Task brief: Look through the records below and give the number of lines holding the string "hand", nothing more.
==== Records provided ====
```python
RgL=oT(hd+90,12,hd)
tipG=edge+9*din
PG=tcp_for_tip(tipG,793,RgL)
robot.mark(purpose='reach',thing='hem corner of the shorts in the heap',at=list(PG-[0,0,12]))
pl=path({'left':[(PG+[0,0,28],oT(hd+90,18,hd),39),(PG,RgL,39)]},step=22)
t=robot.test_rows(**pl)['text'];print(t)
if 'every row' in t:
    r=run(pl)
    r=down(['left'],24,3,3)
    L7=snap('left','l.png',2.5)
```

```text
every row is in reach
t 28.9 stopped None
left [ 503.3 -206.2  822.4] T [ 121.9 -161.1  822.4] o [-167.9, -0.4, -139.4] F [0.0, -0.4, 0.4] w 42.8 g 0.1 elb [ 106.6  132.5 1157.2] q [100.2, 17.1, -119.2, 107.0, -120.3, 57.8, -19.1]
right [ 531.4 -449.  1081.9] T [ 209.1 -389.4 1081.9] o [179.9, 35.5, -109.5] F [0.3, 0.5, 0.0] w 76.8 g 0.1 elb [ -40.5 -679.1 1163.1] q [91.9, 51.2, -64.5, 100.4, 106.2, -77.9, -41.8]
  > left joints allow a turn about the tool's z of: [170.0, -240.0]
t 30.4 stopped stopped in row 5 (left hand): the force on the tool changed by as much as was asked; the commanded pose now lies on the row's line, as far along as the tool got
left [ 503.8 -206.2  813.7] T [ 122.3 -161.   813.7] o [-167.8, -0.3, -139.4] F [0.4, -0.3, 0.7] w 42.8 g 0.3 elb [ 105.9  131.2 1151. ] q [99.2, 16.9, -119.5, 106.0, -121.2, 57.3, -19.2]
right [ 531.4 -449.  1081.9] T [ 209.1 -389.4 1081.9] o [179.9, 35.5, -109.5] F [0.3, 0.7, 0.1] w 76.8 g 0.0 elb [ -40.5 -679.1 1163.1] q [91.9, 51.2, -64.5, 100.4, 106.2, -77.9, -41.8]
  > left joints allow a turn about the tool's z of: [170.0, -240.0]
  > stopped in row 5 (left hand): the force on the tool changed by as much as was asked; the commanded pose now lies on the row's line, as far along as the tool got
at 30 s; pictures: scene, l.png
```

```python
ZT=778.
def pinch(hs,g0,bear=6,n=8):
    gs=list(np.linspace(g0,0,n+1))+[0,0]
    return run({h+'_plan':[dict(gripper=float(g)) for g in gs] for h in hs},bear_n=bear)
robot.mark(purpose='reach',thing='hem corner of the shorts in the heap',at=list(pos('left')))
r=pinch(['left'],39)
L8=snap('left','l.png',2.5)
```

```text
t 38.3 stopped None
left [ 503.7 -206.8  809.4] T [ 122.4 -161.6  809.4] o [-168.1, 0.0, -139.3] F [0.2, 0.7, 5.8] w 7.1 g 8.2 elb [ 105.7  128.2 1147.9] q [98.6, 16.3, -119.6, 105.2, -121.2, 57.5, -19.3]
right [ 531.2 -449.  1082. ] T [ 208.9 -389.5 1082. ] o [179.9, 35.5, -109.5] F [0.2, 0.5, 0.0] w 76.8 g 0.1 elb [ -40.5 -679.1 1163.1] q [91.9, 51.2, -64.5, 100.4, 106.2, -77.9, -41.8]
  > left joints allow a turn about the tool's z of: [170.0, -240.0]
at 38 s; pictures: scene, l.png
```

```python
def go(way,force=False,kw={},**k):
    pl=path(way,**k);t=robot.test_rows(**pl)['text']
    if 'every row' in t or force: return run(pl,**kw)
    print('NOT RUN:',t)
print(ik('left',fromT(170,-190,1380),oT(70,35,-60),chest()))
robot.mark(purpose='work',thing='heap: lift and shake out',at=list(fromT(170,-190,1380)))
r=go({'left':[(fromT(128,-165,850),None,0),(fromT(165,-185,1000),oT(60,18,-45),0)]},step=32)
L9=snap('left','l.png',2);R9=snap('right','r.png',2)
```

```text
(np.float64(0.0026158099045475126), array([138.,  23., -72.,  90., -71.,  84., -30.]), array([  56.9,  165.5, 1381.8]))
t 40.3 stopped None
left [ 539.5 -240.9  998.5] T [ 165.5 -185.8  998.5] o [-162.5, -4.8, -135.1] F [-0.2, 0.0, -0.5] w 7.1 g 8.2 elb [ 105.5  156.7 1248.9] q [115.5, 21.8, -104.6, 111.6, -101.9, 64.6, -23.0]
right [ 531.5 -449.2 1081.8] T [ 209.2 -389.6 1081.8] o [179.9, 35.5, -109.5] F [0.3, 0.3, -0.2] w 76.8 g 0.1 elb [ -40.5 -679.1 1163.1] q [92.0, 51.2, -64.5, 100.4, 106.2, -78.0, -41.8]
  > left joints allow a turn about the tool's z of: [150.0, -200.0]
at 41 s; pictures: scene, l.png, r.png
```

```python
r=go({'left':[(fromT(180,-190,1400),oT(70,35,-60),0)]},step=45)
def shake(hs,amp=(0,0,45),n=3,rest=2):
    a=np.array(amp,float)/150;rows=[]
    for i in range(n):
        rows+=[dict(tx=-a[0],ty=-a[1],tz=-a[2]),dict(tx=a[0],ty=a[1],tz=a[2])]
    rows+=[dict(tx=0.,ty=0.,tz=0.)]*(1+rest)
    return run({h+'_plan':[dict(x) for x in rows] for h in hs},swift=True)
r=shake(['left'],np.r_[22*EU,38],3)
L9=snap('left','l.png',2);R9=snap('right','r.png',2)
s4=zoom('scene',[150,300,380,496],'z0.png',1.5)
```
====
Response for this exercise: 2